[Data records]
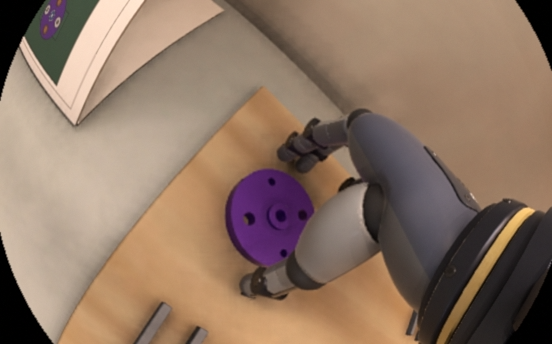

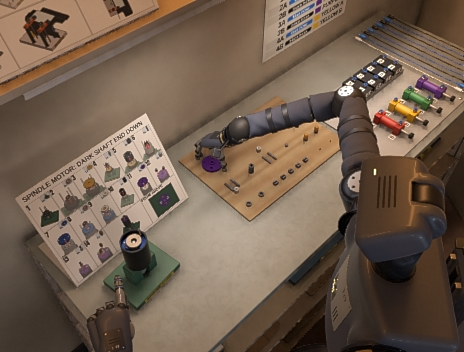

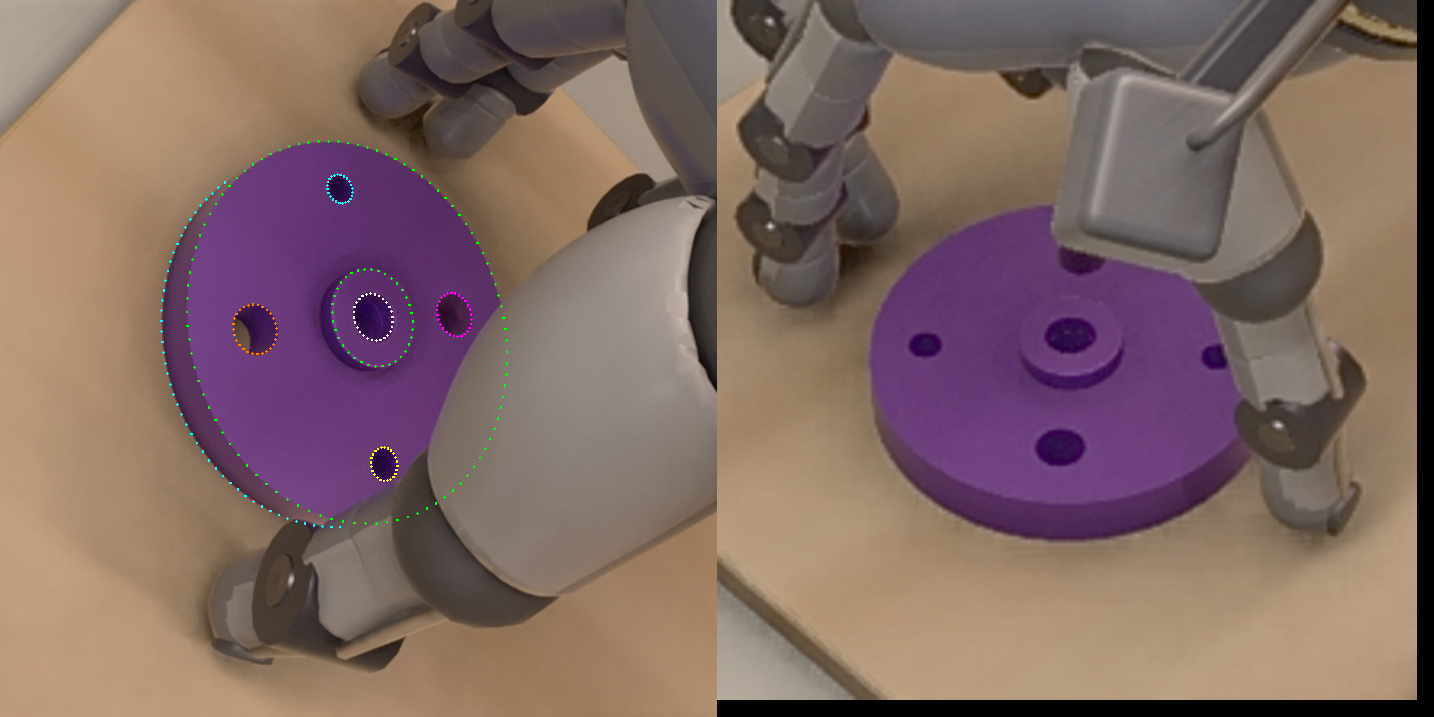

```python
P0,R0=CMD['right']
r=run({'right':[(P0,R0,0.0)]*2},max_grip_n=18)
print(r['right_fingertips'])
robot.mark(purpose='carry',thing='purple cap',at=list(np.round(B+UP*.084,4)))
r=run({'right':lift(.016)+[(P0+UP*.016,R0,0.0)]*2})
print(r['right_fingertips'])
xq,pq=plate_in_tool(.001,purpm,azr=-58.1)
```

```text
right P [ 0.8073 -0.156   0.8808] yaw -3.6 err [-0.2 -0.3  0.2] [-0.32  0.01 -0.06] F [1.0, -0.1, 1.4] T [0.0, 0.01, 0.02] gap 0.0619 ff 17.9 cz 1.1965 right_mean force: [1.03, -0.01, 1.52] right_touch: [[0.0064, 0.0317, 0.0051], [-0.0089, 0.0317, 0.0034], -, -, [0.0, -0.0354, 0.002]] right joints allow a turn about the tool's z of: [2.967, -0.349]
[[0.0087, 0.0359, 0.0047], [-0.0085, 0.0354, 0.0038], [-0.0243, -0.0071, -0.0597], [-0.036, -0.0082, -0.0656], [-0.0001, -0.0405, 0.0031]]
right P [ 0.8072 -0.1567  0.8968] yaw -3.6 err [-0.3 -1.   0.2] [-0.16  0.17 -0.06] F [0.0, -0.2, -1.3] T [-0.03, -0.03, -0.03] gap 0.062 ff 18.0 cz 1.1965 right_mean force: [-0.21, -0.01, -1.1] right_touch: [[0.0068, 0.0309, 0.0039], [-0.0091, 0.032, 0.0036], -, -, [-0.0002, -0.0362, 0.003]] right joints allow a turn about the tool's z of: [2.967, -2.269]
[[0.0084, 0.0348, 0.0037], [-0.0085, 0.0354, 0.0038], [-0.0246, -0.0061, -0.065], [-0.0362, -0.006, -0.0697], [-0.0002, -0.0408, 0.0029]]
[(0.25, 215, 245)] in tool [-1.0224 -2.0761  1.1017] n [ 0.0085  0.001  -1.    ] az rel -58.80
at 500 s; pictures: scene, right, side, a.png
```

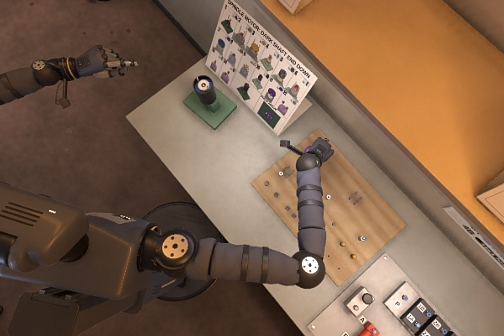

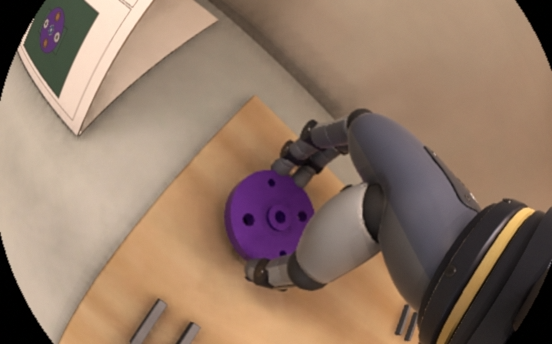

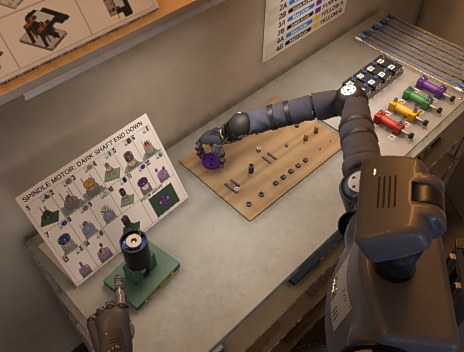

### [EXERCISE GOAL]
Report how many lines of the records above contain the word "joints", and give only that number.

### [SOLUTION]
2